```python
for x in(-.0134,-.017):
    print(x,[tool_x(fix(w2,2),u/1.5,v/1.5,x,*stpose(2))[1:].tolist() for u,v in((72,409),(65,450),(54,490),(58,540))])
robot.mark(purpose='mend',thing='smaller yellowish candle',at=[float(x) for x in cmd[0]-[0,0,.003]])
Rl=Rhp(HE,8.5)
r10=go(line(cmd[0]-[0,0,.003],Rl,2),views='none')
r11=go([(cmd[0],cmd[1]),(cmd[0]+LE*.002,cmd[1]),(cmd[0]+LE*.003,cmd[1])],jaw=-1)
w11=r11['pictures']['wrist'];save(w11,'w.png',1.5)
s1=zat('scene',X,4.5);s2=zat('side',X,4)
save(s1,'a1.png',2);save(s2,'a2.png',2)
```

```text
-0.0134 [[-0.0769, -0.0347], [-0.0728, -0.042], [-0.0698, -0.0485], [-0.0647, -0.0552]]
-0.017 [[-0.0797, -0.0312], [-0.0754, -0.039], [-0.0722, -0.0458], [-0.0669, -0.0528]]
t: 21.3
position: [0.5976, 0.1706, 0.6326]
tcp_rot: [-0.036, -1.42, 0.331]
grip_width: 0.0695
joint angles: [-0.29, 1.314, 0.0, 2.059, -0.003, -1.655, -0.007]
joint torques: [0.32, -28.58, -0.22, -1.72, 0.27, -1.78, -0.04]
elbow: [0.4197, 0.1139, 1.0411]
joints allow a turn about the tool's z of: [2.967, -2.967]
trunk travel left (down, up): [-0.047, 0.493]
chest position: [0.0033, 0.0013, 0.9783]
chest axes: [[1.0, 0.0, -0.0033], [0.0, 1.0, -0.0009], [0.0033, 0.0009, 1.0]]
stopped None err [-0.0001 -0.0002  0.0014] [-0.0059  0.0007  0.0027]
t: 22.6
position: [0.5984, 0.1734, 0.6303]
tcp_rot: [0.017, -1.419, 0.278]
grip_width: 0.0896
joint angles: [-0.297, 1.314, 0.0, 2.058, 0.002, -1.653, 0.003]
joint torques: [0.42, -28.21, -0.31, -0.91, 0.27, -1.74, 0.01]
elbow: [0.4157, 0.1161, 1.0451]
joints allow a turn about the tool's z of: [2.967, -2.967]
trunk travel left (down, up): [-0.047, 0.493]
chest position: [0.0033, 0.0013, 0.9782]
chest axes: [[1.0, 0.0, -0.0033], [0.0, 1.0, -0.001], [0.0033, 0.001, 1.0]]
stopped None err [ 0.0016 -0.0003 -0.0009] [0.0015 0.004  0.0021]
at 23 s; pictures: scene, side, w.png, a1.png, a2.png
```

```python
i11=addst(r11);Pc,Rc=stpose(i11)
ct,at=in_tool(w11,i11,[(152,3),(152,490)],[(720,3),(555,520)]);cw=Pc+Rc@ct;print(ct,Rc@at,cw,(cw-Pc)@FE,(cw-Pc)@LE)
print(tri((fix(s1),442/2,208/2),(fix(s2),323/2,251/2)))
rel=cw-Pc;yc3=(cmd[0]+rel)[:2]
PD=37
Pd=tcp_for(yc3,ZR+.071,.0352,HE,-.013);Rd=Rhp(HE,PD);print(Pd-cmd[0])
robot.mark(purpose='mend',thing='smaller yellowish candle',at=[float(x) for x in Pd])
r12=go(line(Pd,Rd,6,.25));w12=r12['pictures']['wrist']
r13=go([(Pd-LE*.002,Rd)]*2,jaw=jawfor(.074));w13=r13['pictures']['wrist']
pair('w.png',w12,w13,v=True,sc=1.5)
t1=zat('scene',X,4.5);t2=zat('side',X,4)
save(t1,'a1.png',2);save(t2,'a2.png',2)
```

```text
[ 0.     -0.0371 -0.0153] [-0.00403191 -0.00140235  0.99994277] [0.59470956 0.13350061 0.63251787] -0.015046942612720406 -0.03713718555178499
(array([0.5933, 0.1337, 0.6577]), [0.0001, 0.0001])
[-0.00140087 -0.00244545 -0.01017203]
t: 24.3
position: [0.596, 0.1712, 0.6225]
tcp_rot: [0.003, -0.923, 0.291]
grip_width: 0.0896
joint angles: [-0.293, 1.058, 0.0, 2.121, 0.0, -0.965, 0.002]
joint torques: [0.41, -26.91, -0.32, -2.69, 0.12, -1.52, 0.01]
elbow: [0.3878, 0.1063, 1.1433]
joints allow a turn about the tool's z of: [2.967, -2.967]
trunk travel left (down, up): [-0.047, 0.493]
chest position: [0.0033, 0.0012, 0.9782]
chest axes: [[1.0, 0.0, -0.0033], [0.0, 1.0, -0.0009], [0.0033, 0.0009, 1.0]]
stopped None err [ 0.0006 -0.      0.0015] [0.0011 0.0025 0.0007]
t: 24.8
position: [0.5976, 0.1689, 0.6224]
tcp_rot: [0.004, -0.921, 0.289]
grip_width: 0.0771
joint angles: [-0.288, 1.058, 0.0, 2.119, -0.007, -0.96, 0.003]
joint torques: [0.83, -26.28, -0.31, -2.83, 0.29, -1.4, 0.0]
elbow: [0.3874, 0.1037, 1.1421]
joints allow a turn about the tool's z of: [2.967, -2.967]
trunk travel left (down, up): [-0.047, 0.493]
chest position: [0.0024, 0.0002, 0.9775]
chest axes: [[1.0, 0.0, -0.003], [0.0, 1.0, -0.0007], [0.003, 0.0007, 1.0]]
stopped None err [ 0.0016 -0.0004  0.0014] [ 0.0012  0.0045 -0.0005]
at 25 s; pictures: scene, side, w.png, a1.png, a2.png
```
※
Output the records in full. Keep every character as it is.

```python
for x in(-.0134,-.017):
    print(x,[tool_x(fix(w2,2),u/1.5,v/1.5,x,*stpose(2))[1:].tolist() for u,v in((72,409),(65,450),(54,490),(58,540))])
robot.mark(purpose='mend',thing='smaller yellowish candle',at=[float(x) for x in cmd[0]-[0,0,.003]])
Rl=Rhp(HE,8.5)
r10=go(line(cmd[0]-[0,0,.003],Rl,2),views='none')
r11=go([(cmd[0],cmd[1]),(cmd[0]+LE*.002,cmd[1]),(cmd[0]+LE*.003,cmd[1])],jaw=-1)
w11=r11['pictures']['wrist'];save(w11,'w.png',1.5)
s1=zat('scene',X,4.5);s2=zat('side',X,4)
save(s1,'a1.png',2);save(s2,'a2.png',2)
```

```text
-0.0134 [[-0.0769, -0.0347], [-0.0728, -0.042], [-0.0698, -0.0485], [-0.0647, -0.0552]]
-0.017 [[-0.0797, -0.0312], [-0.0754, -0.039], [-0.0722, -0.0458], [-0.0669, -0.0528]]
t: 21.3
position: [0.5976, 0.1706, 0.6326]
tcp_rot: [-0.036, -1.42, 0.331]
grip_width: 0.0695
joint angles: [-0.29, 1.314, 0.0, 2.059, -0.003, -1.655, -0.007]
joint torques: [0.32, -28.58, -0.22, -1.72, 0.27, -1.78, -0.04]
elbow: [0.4197, 0.1139, 1.0411]
joints allow a turn about the tool's z of: [2.967, -2.967]
trunk travel left (down, up): [-0.047, 0.493]
chest position: [0.0033, 0.0013, 0.9783]
chest axes: [[1.0, 0.0, -0.0033], [0.0, 1.0, -0.0009], [0.0033, 0.0009, 1.0]]
stopped None err [-0.0001 -0.0002  0.0014] [-0.0059  0.0007  0.0027]
t: 22.6
position: [0.5984, 0.1734, 0.6303]
tcp_rot: [0.017, -1.419, 0.278]
grip_width: 0.0896
joint angles: [-0.297, 1.314, 0.0, 2.058, 0.002, -1.653, 0.003]
joint torques: [0.42, -28.21, -0.31, -0.91, 0.27, -1.74, 0.01]
elbow: [0.4157, 0.1161, 1.0451]
joints allow a turn about the tool's z of: [2.967, -2.967]
trunk travel left (down, up): [-0.047, 0.493]
chest position: [0.0033, 0.0013, 0.9782]
chest axes: [[1.0, 0.0, -0.0033], [0.0, 1.0, -0.001], [0.0033, 0.001, 1.0]]
stopped None err [ 0.0016 -0.0003 -0.0009] [0.0015 0.004  0.0021]
at 23 s; pictures: scene, side, w.png, a1.png, a2.png
```

```python
i11=addst(r11);Pc,Rc=stpose(i11)
ct,at=in_tool(w11,i11,[(152,3),(152,490)],[(720,3),(555,520)]);cw=Pc+Rc@ct;print(ct,Rc@at,cw,(cw-Pc)@FE,(cw-Pc)@LE)
print(tri((fix(s1),442/2,208/2),(fix(s2),323/2,251/2)))
rel=cw-Pc;yc3=(cmd[0]+rel)[:2]
PD=37
Pd=tcp_for(yc3,ZR+.071,.0352,HE,-.013);Rd=Rhp(HE,PD);print(Pd-cmd[0])
robot.mark(purpose='mend',thing='smaller yellowish candle',at=[float(x) for x in Pd])
r12=go(line(Pd,Rd,6,.25));w12=r12['pictures']['wrist']
r13=go([(Pd-LE*.002,Rd)]*2,jaw=jawfor(.074));w13=r13['pictures']['wrist']
pair('w.png',w12,w13,v=True,sc=1.5)
t1=zat('scene',X,4.5);t2=zat('side',X,4)
save(t1,'a1.png',2);save(t2,'a2.png',2)
```

```text
[ 0.     -0.0371 -0.0153] [-0.00403191 -0.00140235  0.99994277] [0.59470956 0.13350061 0.63251787] -0.015046942612720406 -0.03713718555178499
(array([0.5933, 0.1337, 0.6577]), [0.0001, 0.0001])
[-0.00140087 -0.00244545 -0.01017203]
t: 24.3
position: [0.596, 0.1712, 0.6225]
tcp_rot: [0.003, -0.923, 0.291]
grip_width: 0.0896
joint angles: [-0.293, 1.058, 0.0, 2.121, 0.0, -0.965, 0.002]
joint torques: [0.41, -26.91, -0.32, -2.69, 0.12, -1.52, 0.01]
elbow: [0.3878, 0.1063, 1.1433]
joints allow a turn about the tool's z of: [2.967, -2.967]
trunk travel left (down, up): [-0.047, 0.493]
chest position: [0.0033, 0.0012, 0.9782]
chest axes: [[1.0, 0.0, -0.0033], [0.0, 1.0, -0.0009], [0.0033, 0.0009, 1.0]]
stopped None err [ 0.0006 -0.      0.0015] [0.0011 0.0025 0.0007]
t: 24.8
position: [0.5976, 0.1689, 0.6224]
tcp_rot: [0.004, -0.921, 0.289]
grip_width: 0.0771
joint angles: [-0.288, 1.058, 0.0, 2.119, -0.007, -0.96, 0.003]
joint torques: [0.83, -26.28, -0.31, -2.83, 0.29, -1.4, 0.0]
elbow: [0.3874, 0.1037, 1.1421]
joints allow a turn about the tool's z of: [2.967, -2.967]
trunk travel left (down, up): [-0.047, 0.493]
chest position: [0.0024, 0.0002, 0.9775]
chest axes: [[1.0, 0.0, -0.003], [0.0, 1.0, -0.0007], [0.003, 0.0007, 1.0]]
stopped None err [ 0.0016 -0.0004  0.0014] [ 0.0012  0.0045 -0.0005]
at 25 s; pictures: scene, side, w.png, a1.png, a2.png
```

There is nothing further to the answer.